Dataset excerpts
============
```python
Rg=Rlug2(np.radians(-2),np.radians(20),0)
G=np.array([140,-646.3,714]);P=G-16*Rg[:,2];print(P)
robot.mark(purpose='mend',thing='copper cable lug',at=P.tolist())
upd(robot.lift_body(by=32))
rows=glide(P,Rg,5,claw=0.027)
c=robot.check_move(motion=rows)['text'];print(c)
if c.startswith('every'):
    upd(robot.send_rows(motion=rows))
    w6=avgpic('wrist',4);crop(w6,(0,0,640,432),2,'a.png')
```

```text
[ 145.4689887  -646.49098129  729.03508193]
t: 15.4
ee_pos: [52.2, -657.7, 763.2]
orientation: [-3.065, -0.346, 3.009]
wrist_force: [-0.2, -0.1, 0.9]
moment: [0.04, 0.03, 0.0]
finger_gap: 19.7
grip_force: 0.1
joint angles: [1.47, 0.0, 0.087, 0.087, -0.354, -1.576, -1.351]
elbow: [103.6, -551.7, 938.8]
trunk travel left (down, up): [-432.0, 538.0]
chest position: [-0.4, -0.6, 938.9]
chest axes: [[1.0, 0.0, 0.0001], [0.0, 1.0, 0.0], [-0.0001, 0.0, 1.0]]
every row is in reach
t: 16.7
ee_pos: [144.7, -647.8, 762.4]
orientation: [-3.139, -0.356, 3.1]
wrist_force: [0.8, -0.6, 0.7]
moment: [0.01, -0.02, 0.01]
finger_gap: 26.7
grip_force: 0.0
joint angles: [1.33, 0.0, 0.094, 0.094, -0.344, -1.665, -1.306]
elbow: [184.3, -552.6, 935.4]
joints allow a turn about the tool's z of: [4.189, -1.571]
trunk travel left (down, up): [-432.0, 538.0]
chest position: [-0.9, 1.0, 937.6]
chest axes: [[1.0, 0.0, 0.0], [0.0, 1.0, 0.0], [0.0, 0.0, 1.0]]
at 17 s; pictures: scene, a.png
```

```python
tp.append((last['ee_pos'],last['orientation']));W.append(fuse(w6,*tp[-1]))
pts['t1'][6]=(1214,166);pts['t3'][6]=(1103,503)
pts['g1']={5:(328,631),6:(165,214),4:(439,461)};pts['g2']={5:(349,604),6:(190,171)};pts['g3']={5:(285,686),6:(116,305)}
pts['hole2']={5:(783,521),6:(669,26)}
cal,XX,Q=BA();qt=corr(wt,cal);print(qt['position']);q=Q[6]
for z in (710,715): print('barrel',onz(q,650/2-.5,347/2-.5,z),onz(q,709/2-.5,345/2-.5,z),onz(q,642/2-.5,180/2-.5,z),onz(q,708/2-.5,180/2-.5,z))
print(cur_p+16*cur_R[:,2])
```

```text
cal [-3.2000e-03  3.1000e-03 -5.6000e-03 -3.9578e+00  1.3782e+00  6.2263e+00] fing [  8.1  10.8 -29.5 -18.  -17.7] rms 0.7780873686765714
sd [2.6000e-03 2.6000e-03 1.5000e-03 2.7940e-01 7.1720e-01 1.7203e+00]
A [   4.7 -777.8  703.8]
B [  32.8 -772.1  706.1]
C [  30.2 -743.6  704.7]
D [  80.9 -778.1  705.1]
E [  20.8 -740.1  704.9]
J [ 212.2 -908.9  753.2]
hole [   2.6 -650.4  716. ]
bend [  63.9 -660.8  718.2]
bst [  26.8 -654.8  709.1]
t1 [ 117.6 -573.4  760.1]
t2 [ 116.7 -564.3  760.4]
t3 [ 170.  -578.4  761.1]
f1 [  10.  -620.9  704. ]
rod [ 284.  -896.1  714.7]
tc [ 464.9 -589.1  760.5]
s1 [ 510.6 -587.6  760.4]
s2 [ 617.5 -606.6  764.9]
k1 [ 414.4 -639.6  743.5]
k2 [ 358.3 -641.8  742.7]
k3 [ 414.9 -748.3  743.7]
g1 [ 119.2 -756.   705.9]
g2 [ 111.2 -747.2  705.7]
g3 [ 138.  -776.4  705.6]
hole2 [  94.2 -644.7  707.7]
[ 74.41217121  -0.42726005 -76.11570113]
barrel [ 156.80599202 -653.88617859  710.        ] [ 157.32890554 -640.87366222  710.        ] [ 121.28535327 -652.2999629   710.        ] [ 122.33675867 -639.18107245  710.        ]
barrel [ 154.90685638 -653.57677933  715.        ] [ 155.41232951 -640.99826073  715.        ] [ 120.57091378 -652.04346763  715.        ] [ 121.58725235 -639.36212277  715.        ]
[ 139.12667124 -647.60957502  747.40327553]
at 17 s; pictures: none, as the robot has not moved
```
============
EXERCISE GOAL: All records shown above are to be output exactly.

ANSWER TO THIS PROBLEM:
```python
Rg=Rlug2(np.radians(-2),np.radians(20),0)
G=np.array([140,-646.3,714]);P=G-16*Rg[:,2];print(P)
robot.mark(purpose='mend',thing='copper cable lug',at=P.tolist())
upd(robot.lift_body(by=32))
rows=glide(P,Rg,5,claw=0.027)
c=robot.check_move(motion=rows)['text'];print(c)
if c.startswith('every'):
    upd(robot.send_rows(motion=rows))
    w6=avgpic('wrist',4);crop(w6,(0,0,640,432),2,'a.png')
```

```text
[ 145.4689887  -646.49098129  729.03508193]
t: 15.4
ee_pos: [52.2, -657.7, 763.2]
orientation: [-3.065, -0.346, 3.009]
wrist_force: [-0.2, -0.1, 0.9]
moment: [0.04, 0.03, 0.0]
finger_gap: 19.7
grip_force: 0.1
joint angles: [1.47, 0.0, 0.087, 0.087, -0.354, -1.576, -1.351]
elbow: [103.6, -551.7, 938.8]
trunk travel left (down, up): [-432.0, 538.0]
chest position: [-0.4, -0.6, 938.9]
chest axes: [[1.0, 0.0, 0.0001], [0.0, 1.0, 0.0], [-0.0001, 0.0, 1.0]]
every row is in reach
t: 16.7
ee_pos: [144.7, -647.8, 762.4]
orientation: [-3.139, -0.356, 3.1]
wrist_force: [0.8, -0.6, 0.7]
moment: [0.01, -0.02, 0.01]
finger_gap: 26.7
grip_force: 0.0
joint angles: [1.33, 0.0, 0.094, 0.094, -0.344, -1.665, -1.306]
elbow: [184.3, -552.6, 935.4]
joints allow a turn about the tool's z of: [4.189, -1.571]
trunk travel left (down, up): [-432.0, 538.0]
chest position: [-0.9, 1.0, 937.6]
chest axes: [[1.0, 0.0, 0.0], [0.0, 1.0, 0.0], [0.0, 0.0, 1.0]]
at 17 s; pictures: scene, a.png
```

```python
tp.append((last['ee_pos'],last['orientation']));W.append(fuse(w6,*tp[-1]))
pts['t1'][6]=(1214,166);pts['t3'][6]=(1103,503)
pts['g1']={5:(328,631),6:(165,214),4:(439,461)};pts['g2']={5:(349,604),6:(190,171)};pts['g3']={5:(285,686),6:(116,305)}
pts['hole2']={5:(783,521),6:(669,26)}
cal,XX,Q=BA();qt=corr(wt,cal);print(qt['position']);q=Q[6]
for z in (710,715): print('barrel',onz(q,650/2-.5,347/2-.5,z),onz(q,709/2-.5,345/2-.5,z),onz(q,642/2-.5,180/2-.5,z),onz(q,708/2-.5,180/2-.5,z))
print(cur_p+16*cur_R[:,2])
```

```text
cal [-3.2000e-03  3.1000e-03 -5.6000e-03 -3.9578e+00  1.3782e+00  6.2263e+00] fing [  8.1  10.8 -29.5 -18.  -17.7] rms 0.7780873686765714
sd [2.6000e-03 2.6000e-03 1.5000e-03 2.7940e-01 7.1720e-01 1.7203e+00]
A [   4.7 -777.8  703.8]
B [  32.8 -772.1  706.1]
C [  30.2 -743.6  704.7]
D [  80.9 -778.1  705.1]
E [  20.8 -740.1  704.9]
J [ 212.2 -908.9  753.2]
hole [   2.6 -650.4  716. ]
bend [  63.9 -660.8  718.2]
bst [  26.8 -654.8  709.1]
t1 [ 117.6 -573.4  760.1]
t2 [ 116.7 -564.3  760.4]
t3 [ 170.  -578.4  761.1]
f1 [  10.  -620.9  704. ]
rod [ 284.  -896.1  714.7]
tc [ 464.9 -589.1  760.5]
s1 [ 510.6 -587.6  760.4]
s2 [ 617.5 -606.6  764.9]
k1 [ 414.4 -639.6  743.5]
k2 [ 358.3 -641.8  742.7]
k3 [ 414.9 -748.3  743.7]
g1 [ 119.2 -756.   705.9]
g2 [ 111.2 -747.2  705.7]
g3 [ 138.  -776.4  705.6]
hole2 [  94.2 -644.7  707.7]
[ 74.41217121  -0.42726005 -76.11570113]
barrel [ 156.80599202 -653.88617859  710.        ] [ 157.32890554 -640.87366222  710.        ] [ 121.28535327 -652.2999629   710.        ] [ 122.33675867 -639.18107245  710.        ]
barrel [ 154.90685638 -653.57677933  715.        ] [ 155.41232951 -640.99826073  715.        ] [ 120.57091378 -652.04346763  715.        ] [ 121.58725235 -639.36212277  715.        ]
[ 139.12667124 -647.60957502  747.40327553]
at 17 s; pictures: none, as the robot has not moved
```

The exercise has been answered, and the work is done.